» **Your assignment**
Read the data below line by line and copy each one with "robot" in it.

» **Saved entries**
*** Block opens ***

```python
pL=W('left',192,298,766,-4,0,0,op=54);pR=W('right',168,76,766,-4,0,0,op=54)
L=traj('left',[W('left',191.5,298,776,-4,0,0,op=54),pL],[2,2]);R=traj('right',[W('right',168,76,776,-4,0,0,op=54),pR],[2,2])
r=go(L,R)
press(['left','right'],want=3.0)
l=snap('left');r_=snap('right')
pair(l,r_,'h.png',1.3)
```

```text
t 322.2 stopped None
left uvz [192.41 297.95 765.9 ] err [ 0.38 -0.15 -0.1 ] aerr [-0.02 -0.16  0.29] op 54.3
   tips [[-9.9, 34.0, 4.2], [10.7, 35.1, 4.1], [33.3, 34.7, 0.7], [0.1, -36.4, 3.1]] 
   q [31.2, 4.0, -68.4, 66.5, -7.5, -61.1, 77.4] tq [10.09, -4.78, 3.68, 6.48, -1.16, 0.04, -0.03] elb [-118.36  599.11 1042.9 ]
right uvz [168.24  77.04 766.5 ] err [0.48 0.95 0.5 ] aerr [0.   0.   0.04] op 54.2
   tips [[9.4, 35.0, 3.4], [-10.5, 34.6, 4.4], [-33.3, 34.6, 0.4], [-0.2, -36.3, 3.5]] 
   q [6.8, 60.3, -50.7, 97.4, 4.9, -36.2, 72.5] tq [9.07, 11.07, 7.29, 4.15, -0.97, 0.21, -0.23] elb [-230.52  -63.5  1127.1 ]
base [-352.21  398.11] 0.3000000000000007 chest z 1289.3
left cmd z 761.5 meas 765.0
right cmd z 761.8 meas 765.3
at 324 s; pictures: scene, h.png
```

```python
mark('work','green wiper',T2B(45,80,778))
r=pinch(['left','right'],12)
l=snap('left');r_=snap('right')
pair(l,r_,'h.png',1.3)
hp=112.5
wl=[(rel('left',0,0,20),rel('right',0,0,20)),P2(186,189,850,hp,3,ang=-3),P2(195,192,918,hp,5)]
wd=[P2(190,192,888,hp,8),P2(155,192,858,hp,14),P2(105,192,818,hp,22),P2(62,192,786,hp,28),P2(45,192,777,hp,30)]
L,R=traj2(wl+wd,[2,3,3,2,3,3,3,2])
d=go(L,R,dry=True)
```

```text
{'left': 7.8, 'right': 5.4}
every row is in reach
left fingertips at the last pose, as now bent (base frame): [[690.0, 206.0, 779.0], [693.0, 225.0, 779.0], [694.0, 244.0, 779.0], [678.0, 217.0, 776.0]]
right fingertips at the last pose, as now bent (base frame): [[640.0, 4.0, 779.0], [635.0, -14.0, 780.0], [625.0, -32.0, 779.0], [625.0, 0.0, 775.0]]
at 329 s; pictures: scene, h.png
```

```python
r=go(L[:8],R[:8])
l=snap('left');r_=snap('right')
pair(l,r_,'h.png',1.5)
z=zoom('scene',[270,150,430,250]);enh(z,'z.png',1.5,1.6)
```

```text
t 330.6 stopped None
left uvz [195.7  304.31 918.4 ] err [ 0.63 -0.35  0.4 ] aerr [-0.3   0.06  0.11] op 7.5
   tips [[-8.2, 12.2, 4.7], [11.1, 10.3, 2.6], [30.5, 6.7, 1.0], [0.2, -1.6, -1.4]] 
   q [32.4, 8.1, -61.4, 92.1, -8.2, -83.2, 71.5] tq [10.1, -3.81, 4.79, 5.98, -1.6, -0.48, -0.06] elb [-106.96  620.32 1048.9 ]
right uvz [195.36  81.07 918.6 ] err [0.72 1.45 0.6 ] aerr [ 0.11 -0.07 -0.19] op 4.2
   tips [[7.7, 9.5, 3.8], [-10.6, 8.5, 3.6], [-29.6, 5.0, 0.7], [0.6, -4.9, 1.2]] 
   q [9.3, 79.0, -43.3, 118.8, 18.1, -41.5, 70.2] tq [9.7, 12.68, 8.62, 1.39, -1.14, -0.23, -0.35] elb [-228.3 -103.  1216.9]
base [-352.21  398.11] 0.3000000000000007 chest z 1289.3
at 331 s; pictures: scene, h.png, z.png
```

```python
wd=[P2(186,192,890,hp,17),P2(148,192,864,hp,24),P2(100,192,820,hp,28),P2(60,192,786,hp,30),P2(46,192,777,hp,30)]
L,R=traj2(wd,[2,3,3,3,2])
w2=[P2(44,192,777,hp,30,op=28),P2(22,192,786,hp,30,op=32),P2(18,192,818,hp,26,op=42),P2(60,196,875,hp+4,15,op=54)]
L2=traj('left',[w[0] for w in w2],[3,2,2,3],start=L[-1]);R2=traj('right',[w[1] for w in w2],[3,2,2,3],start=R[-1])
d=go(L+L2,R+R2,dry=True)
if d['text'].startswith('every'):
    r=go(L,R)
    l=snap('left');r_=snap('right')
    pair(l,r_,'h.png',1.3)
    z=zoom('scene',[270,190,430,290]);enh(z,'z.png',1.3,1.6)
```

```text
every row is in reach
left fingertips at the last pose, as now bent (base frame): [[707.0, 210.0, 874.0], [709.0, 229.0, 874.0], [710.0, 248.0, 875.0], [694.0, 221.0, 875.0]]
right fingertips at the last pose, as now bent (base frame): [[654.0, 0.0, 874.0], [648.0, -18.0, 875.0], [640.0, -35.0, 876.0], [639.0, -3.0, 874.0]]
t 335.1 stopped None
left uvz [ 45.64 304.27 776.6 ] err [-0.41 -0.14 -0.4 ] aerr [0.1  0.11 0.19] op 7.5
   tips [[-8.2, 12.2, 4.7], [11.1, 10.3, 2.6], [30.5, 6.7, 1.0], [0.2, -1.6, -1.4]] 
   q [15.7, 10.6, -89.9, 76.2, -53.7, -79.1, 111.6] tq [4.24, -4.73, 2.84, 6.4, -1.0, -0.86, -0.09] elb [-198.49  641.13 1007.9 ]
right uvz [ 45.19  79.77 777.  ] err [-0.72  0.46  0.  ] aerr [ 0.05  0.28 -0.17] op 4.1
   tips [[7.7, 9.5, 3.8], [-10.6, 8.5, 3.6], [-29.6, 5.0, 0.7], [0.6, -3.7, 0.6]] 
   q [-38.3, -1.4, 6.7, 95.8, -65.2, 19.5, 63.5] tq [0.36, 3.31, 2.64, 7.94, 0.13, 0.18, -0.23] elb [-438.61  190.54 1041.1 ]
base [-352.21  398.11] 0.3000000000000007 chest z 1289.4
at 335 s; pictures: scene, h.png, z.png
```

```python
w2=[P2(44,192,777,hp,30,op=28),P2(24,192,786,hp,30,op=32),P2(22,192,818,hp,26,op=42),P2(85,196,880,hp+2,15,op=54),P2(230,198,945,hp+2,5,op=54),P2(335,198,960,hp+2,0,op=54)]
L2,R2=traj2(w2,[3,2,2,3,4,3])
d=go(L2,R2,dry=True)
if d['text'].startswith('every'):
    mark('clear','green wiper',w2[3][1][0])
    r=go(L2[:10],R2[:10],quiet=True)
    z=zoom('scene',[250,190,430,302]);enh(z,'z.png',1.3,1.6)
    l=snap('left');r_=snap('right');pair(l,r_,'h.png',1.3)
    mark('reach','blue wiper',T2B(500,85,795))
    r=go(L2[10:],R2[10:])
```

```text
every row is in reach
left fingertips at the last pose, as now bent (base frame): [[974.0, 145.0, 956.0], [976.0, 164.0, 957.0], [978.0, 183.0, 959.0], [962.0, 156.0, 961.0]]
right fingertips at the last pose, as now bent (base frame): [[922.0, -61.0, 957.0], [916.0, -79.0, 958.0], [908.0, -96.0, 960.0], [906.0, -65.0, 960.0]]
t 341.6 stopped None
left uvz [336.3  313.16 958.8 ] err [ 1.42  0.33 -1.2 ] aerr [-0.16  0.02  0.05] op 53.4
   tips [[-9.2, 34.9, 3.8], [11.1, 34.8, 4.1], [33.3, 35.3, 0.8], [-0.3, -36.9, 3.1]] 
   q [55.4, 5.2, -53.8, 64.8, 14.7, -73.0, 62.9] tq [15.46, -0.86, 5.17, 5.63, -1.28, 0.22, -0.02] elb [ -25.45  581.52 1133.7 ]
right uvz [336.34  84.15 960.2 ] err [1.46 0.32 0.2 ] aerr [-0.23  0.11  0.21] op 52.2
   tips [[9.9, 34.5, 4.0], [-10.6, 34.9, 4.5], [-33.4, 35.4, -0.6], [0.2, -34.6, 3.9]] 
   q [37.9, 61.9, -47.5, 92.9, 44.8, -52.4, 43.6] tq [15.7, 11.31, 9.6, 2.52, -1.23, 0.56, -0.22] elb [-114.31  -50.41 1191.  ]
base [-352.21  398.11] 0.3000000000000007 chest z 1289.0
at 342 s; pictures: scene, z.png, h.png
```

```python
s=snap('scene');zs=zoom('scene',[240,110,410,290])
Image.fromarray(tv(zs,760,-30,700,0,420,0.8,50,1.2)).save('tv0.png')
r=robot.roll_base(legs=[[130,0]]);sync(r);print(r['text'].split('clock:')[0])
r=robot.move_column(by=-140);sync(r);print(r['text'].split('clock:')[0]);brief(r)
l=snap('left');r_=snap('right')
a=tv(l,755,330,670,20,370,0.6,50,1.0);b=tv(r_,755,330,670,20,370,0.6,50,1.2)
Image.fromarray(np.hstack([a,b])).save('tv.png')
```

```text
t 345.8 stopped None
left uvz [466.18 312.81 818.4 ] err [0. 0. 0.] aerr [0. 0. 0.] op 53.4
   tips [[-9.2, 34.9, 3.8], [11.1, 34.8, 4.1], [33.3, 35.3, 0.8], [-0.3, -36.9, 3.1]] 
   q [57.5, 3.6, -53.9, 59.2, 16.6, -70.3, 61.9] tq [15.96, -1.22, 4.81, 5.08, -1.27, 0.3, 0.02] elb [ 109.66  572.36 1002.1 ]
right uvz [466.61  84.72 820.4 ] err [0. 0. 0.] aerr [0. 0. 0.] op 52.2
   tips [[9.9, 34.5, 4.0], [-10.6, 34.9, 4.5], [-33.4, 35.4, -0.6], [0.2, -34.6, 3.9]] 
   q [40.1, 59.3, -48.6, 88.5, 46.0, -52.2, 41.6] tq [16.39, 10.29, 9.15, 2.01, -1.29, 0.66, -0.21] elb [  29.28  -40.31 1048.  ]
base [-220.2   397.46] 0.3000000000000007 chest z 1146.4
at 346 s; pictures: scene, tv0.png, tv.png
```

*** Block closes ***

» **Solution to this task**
r=robot.roll_base(legs=[[130,0]]);sync(r);print(r['text'].split('clock:')[0])
r=robot.move_column(by=-140);sync(r);print(r['text'].split('clock:')[0]);brief(r)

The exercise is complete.